Shulman L P
Department of Obstetrics and Gynecology, Division of Reproductive Genetics, University of Illinois at Chicago, Chicago, Illinois 60612-7313, USA.
J Womens Health Gend Based Med. 2000 Sep;9(7):725-9. doi: 10.1089/15246090050147637.
Contraceptive choices for women in the United States will soon expand with the expected Food and Drug Administration (FDA) approval (in early summer 2000) of a once-a-month injectable combination contraceptive. Containing 25 mg medroxyprogesterone acetate and 5 mg estradiol cypionate (MPA/E2C) (Lunelletrade mark/Lunellatrade mark, Pharmacia and Upjohn, Peapack, NJ), this monthly injectable method combines the convenience and contraceptive efficacy of longacting steroid methods with the cycle control, return to fertility, and side effect profile more typical of combination low-dose oral contraceptives. The introduction of this novel contraceptive will expand the number of safe, convenient, and effective contraceptives, and it may be used and accepted by women who are not or have not been inclined to use an available reversible contraceptive method in a correct and consistent manner.

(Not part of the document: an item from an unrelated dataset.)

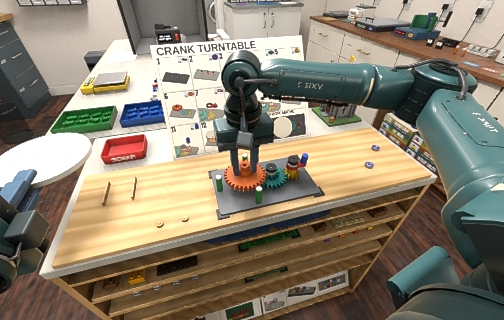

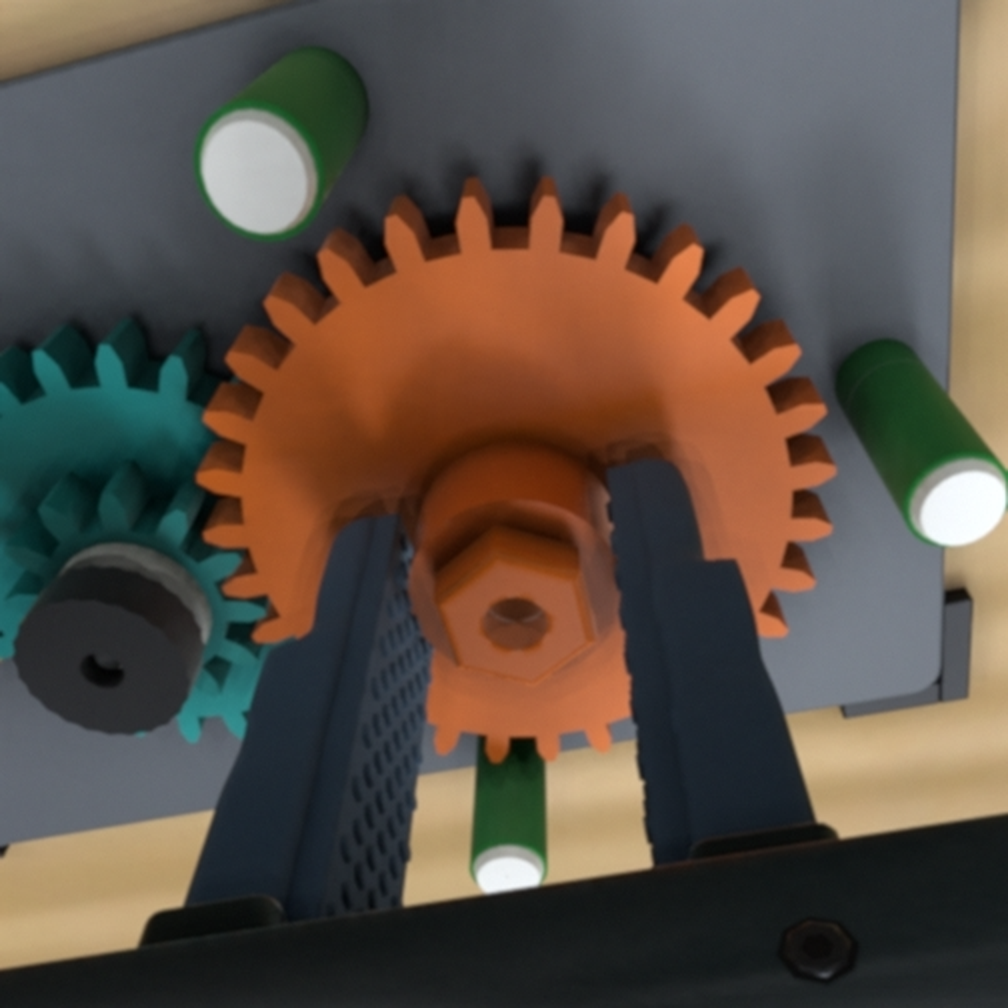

随着美国食品药品监督管理局(FDA)预计在2000年夏初批准一种每月注射一次的复方避孕药,美国女性的避孕选择将很快增加。这种每月注射一次的方法含有25毫克醋酸甲羟孕酮和5毫克环丙孕酮雌二醇(MPA/E2C)(商品名Lunelle/Lunella,法玛西亚普强公司,皮帕克,新泽西州),它将长效甾体避孕方法的便利性和避孕效果与复方低剂量口服避孕药更典型的周期控制、恢复生育能力及副作用特征结合在一起。这种新型避孕药的推出将增加安全、方便且有效的避孕方法的种类,那些未曾或一直不愿意正确且持续使用现有可逆避孕方法的女性也可能会使用并接受它。